Todo alrededor era hermoso, clásico y vivo. Había un equilibrio perfecto entre la vegetación cuidada, las flores trepadoras que colgaban de las paredes, las luces tenues que empezaban a encenderse y el ambiente cálido de una reunión familiar auténtica.
Y por eso mismo, mi corazón decidió instalarse en mi garganta.
En cuanto nos vieron, todos se levantaron al unísono, saludando a Valentín con entusiasmo y una avalancha de abrazos, besos y exclamaciones.
—¡Amore! ¡Finalmente! —dijo una voz femenina—. ¡Pensábamos que ya no venías!

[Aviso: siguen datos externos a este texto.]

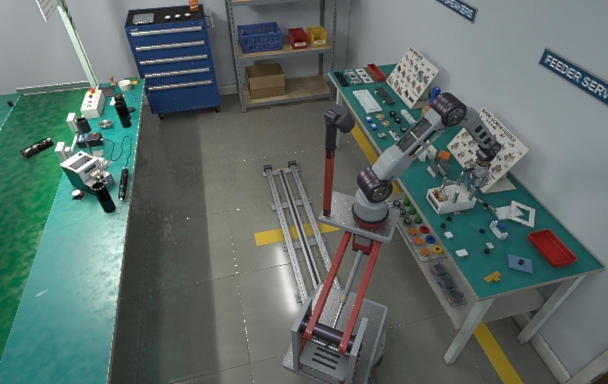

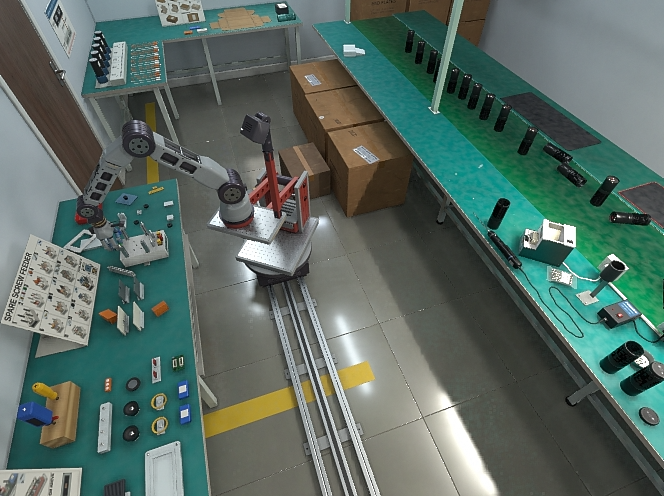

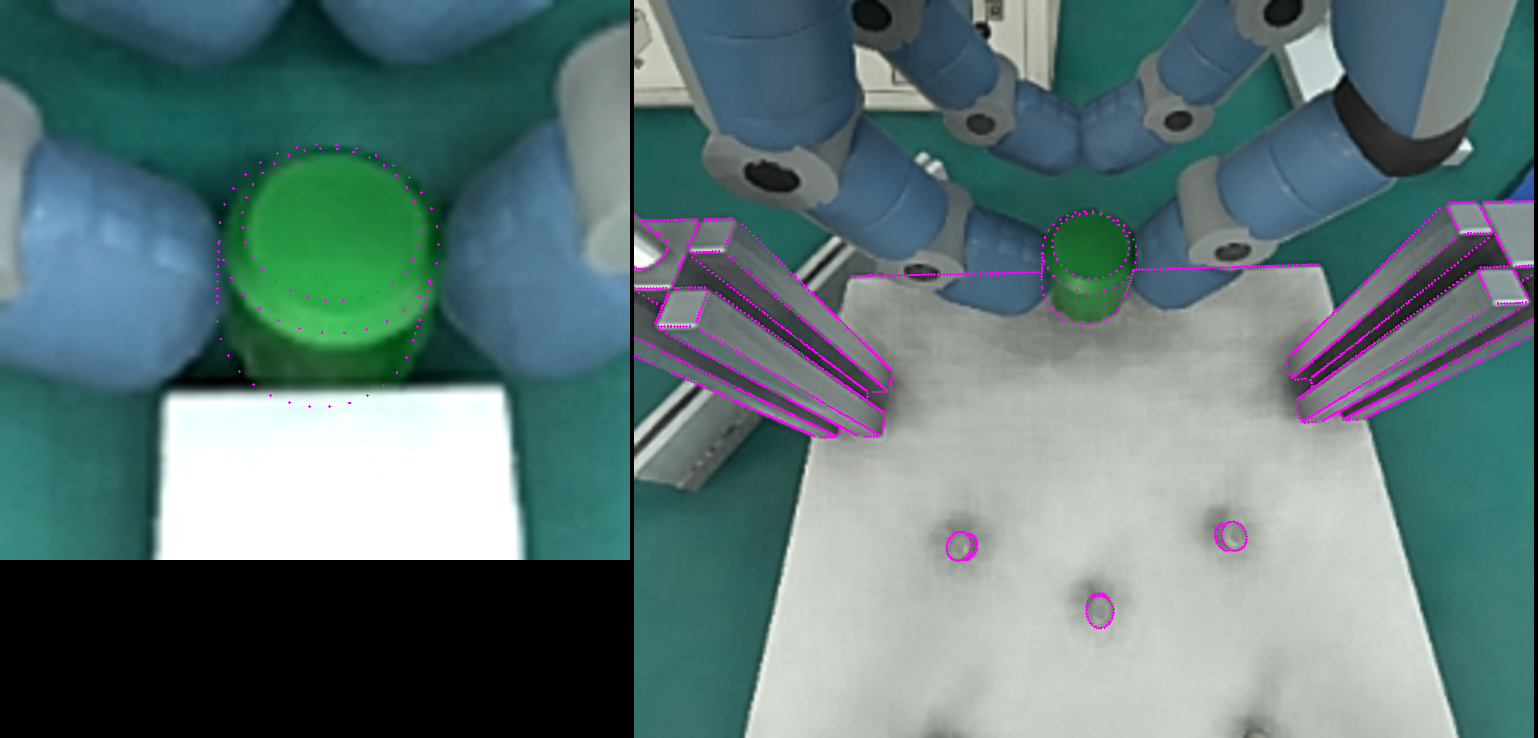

Sintiendo que estaba completamente fuera de lugar, me quedé un paso atrás, con el regalo apretado contra mi pecho como si fuera un escudo. Mis pies estaban clavados al suelo y mi cerebro ya empezaba a planificar rutas de escape. Si alguien ponía música de fondo, probablemente sonaría una banda sonora de acción con helicópteros y explosiones lentas.
Y justo cuando estaba a punto de ejecutar mentalmente mi huida heroica, Valentín hizo lo que mejor sabía hacer: arruinar cualquier intento de pasar desapercibida.
Me tomó del brazo con firmeza, me colocó a su lado y, sin previo aviso, me rodeó los hombros. Luego, con un sonoro “muack”, me besó la mejilla, un beso que resonó como un disparo en medio del jardín.
Y antes de que pudiera reaccionar, levantó la voz con orgullo exagerado:
—¡Les presento a Calista, mi novia!
Yo fruncí el ceño, mirándolo de reojo.
¿Era realmente necesario gritarlo como si estuviera anunciando al ganador del mundial?
Pero antes de que pudiera protestar, ya estaba siendo arrastrada al torbellino de presentaciones. Comenzó a nombrar a cada uno como si fuera un guía turístico en plena temporada alta.
—Empecemos por aquí. Este es mi padre, Marcelo.
El hombre que se adelantó era alto y delgado, con el cabello entre canoso y los ojos tranquilos de quien ha aprendido a escuchar más de lo que habla. Me recibió con una sonrisa tranquila, cálida, como si ya me conociera de antes. Estrechó mi mano con suavidad, y sentí que, si de él dependiera, ya tenía la aprobación familiar ganada.
Pero entonces llegó el verdadero examen.